Statuary in The Gardens

Cast stone Studio, our Gift Shoppe’s exclusive supplier of concrete statuary, once again has gifted The Gardens with their masterful skill and generosity. As you may know the statuary in the Sunken Garden has been deteriorating rapidly in our seaside environment. Experts recommended we move them indoors to prevent furthur erosion and damage. Cast Stone Studio has gifted The Gardens with statues represting the four seasons as replacement. In the coming weeks, the pillars will be prepped and the new statues will take their place of prominence in The Gardens.

You can see how these antique statues (outer images) have not done well in the harsh Outer Banks weather. Two of the new statues are pictured below (center images).


Cast Stone Studios created our miniature Virginia Dare Statues, sold in our Gift Shoppe:


Vasilios “Bill” Kiourtzidis of Cast Stone Studio in Powells Point, NC has recreated the historical Virginia Dare Statue for The Elizabethan Gardens. The original Virginia Dare Statue, depicting the original artist’s vision of the first child of English parentage as an adult, is found in The Gardens. This limited edition cast stone likeness is available at The Gardens gift shop. Call or stop by the Manteo NC attraction to place an order today – 252-473-3234. The Gardens is located on the north end of Roanoke Island at 1411 National Park Drive Manteo, NC 27954.

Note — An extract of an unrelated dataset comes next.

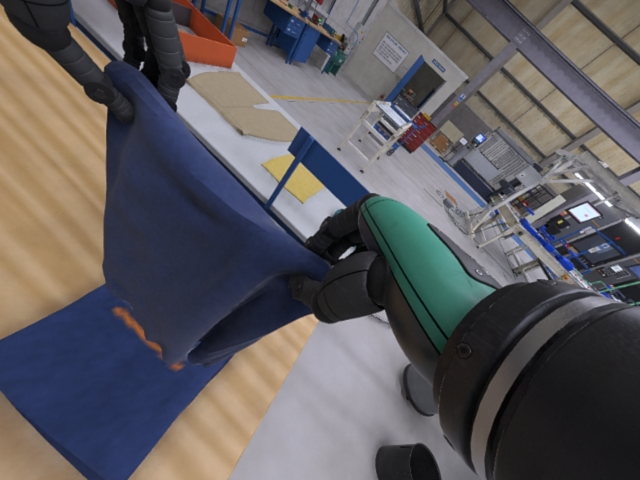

There are some elusive origins to our Gardens’ Renaissance features… Could our statuary be an undiscovered work by an Italian master?

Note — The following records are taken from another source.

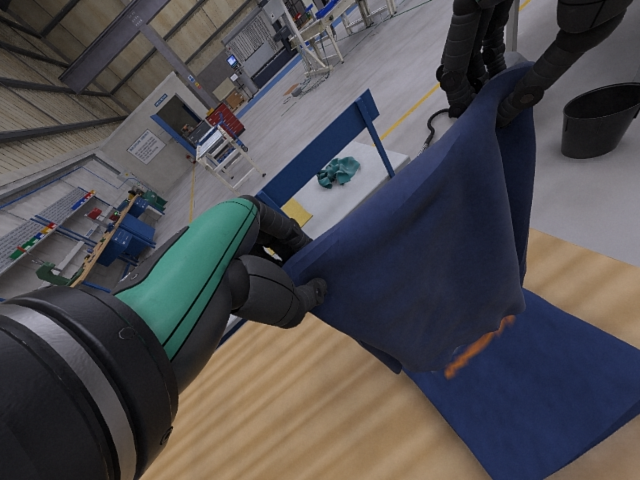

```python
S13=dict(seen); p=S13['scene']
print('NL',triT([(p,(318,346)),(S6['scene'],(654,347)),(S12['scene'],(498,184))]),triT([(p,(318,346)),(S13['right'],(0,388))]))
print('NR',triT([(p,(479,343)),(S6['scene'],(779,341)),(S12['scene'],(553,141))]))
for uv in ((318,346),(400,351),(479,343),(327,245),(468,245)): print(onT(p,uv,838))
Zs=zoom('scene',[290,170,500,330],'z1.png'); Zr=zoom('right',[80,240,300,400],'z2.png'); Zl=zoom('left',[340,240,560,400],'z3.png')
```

Italians are proud of their classical art, especially the carved marble statues and ornamentals in their historic areas. Several decades ago, Mrs. Mildred Howard astonished Italians with photos of their beautiful statues tucked within the lush green landscape of a North Carolina sound-side garden. Howard served as board chair of the Manteo, NC attraction in 1957 and 1964 and used a visit abroad to pursue her curiosities. The Italian historians she consulted were unaware these treasures had been relocated to America.


In 1953 The Elizabethan Gardens received several museum-quality Italian statues including a fountain with a pool, wellhead, sundial, birdbaths, stone steps and benches. They were a gift from the Whitney family estate. Gilded-age socialite and famed architectural designer Stanford White imported the items from Pompeii in 1906 for the family as a showcase for their Greenwood Estate in Thomasville Georgia.

The bowl and pedestal Aphrodite Fountain with column balustrade and accompanying statues of Roman gods are now showpieces of the Elizabethan-inspired sunken garden in Manteo where millions have enjoyed them for over 60 years.

“We know how the statues came to be here,” commented Carl Curnutte Executive director of The Elizabethan Gardens, “but exactly where these Italian statues originated is a mystery to us. There is simply no known account of who carved them, where they were found in Italy, and why they would send them abroad.”

While Howard hoped to find our more from her travels, she returned without answers.

Perhaps Howard was on to something.

Sunken-Garden-4-IMG_1023_5434During the time he imported these statues, White was designing and decorating the Whitney’s New York City home, built from 1902 to 1906. A curious statue White placed in this Manhattan residence garnered the attention of art scholars recently. Today they think that statue is a work by Michelangelo.

Could The Gardens statues also be by the same classical master? Markings may hold a clue.

Carved on the balustrade in the Sunken Garden is the 15th century Farnesi family crest. Several important architectural works are associated with the powerful family including the Palazzo Farnese in Rome and the Villa Farnese at Caprarola. Incidentally, this wealthy family was a patron to artist Michaelangelo, who designed the façade of the Palazzo Farnese.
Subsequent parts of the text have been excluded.